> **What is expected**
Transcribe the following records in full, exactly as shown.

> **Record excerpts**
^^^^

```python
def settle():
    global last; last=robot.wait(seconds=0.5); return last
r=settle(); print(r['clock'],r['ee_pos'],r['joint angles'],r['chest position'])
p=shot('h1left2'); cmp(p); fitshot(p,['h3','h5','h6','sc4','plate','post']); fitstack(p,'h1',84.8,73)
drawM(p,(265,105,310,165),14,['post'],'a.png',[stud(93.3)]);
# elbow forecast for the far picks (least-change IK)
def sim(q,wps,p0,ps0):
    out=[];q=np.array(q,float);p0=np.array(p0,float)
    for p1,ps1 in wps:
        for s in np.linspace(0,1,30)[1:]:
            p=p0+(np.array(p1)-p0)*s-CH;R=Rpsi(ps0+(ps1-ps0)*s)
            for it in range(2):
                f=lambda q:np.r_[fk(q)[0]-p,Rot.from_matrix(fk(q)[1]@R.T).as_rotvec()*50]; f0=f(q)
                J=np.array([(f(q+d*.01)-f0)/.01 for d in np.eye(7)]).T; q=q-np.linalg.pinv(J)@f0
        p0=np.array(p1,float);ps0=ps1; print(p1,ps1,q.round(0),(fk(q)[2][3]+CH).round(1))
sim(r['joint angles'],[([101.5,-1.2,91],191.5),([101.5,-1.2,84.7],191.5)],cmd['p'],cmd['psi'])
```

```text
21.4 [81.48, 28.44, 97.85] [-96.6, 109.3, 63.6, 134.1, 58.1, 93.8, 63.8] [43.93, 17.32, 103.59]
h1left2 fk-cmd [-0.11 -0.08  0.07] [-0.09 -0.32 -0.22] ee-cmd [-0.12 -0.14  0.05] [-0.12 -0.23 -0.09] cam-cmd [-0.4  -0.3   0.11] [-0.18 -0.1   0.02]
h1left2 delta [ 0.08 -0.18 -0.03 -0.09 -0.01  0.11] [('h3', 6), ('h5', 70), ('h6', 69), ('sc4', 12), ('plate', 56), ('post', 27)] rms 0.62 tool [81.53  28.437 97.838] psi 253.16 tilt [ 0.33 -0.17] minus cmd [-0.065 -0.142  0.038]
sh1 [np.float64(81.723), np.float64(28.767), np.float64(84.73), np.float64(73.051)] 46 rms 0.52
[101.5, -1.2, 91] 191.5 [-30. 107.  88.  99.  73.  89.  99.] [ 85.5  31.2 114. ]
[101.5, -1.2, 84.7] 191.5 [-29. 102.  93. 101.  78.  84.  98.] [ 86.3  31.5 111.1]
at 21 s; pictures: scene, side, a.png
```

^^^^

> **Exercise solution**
```python
def settle():
    global last; last=robot.wait(seconds=0.5); return last
r=settle(); print(r['clock'],r['ee_pos'],r['joint angles'],r['chest position'])
p=shot('h1left2'); cmp(p); fitshot(p,['h3','h5','h6','sc4','plate','post']); fitstack(p,'h1',84.8,73)
drawM(p,(265,105,310,165),14,['post'],'a.png',[stud(93.3)]);
# elbow forecast for the far picks (least-change IK)
def sim(q,wps,p0,ps0):
    out=[];q=np.array(q,float);p0=np.array(p0,float)
    for p1,ps1 in wps:
        for s in np.linspace(0,1,30)[1:]:
            p=p0+(np.array(p1)-p0)*s-CH;R=Rpsi(ps0+(ps1-ps0)*s)
            for it in range(2):
                f=lambda q:np.r_[fk(q)[0]-p,Rot.from_matrix(fk(q)[1]@R.T).as_rotvec()*50]; f0=f(q)
                J=np.array([(f(q+d*.01)-f0)/.01 for d in np.eye(7)]).T; q=q-np.linalg.pinv(J)@f0
        p0=np.array(p1,float);ps0=ps1; print(p1,ps1,q.round(0),(fk(q)[2][3]+CH).round(1))
sim(r['joint angles'],[([101.5,-1.2,91],191.5),([101.5,-1.2,84.7],191.5)],cmd['p'],cmd['psi'])
```

```text
21.4 [81.48, 28.44, 97.85] [-96.6, 109.3, 63.6, 134.1, 58.1, 93.8, 63.8] [43.93, 17.32, 103.59]
h1left2 fk-cmd [-0.11 -0.08  0.07] [-0.09 -0.32 -0.22] ee-cmd [-0.12 -0.14  0.05] [-0.12 -0.23 -0.09] cam-cmd [-0.4  -0.3   0.11] [-0.18 -0.1   0.02]
h1left2 delta [ 0.08 -0.18 -0.03 -0.09 -0.01  0.11] [('h3', 6), ('h5', 70), ('h6', 69), ('sc4', 12), ('plate', 56), ('post', 27)] rms 0.62 tool [81.53  28.437 97.838] psi 253.16 tilt [ 0.33 -0.17] minus cmd [-0.065 -0.142  0.038]
sh1 [np.float64(81.723), np.float64(28.767), np.float64(84.73), np.float64(73.051)] 46 rms 0.52
[101.5, -1.2, 91] 191.5 [-30. 107.  88.  99.  73.  89.  99.] [ 85.5  31.2 114. ]
[101.5, -1.2, 84.7] 191.5 [-29. 102.  93. 101.  78.  84.  98.] [ 86.3  31.5 111.1]
at 21 s; pictures: scene, side, a.png
```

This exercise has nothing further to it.